Les règles du cancer

À bien des égards, le modèle évolutif de développement et de traitement du cancer permet de dissiper le «mystère» du cancer. La propension de la maladie à frapper sans cause claire, ainsi que sa capacité à vaincre et à revenir même après un traitement hautement efficace et souvent hautement toxique, peuvent être considérées par les patients et les soignants comme à la fois désespérément compliquées et puissamment magiques. En revanche, comprendre que le cancer obéit aux règles de l'évolution, comme tous les autres systèmes vivants, peut nous donner confiance en la possibilité de le contrôler. Même sans remède, en utilisant notre compréhension de la dynamique de l'évolution, nous pouvons modifier le traitement de manière stratégique pour obtenir le meilleur résultat possible. Et les stratégies de prévention peuvent être orientées vers la création de paysages tissulaires dans le corps qui favorisent les cellules normales par rapport aux cellules cancéreuses.

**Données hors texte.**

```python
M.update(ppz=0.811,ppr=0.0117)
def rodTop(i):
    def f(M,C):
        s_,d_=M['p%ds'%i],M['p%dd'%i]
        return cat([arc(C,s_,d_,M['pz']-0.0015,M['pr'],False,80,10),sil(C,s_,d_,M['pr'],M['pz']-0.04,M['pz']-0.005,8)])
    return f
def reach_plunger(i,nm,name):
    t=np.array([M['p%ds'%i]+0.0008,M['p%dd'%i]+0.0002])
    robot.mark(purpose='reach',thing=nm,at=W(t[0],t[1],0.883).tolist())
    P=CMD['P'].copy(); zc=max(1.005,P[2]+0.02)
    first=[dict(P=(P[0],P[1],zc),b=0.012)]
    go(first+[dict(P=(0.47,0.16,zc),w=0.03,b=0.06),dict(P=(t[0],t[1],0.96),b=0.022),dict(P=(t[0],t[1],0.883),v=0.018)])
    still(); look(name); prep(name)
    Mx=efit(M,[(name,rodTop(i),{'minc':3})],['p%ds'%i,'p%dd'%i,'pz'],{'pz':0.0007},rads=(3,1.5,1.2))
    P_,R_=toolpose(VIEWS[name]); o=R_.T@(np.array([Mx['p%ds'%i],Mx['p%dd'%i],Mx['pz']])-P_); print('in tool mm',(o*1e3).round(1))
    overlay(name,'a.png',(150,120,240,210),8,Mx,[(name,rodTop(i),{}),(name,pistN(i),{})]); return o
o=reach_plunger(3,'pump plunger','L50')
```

Depuis plus d'un siècle, la communauté de recherche sur le cancer cherche des «solutions miracles», des médicaments capables d'éliminer toutes les cellules cancéreuses tout en épargnant toutes les cellules normales. Le cancer a profité de l'évolution pour éviter ces médicaments. Mais nous pouvons aussi utiliser l'évolution. Nous avons l’occasion d’élargir le travail de Darwin et de ses successeurs afin d’élaborer des approches plus réalistes à la fois pour prévenir et maîtriser cette maladie mortelle.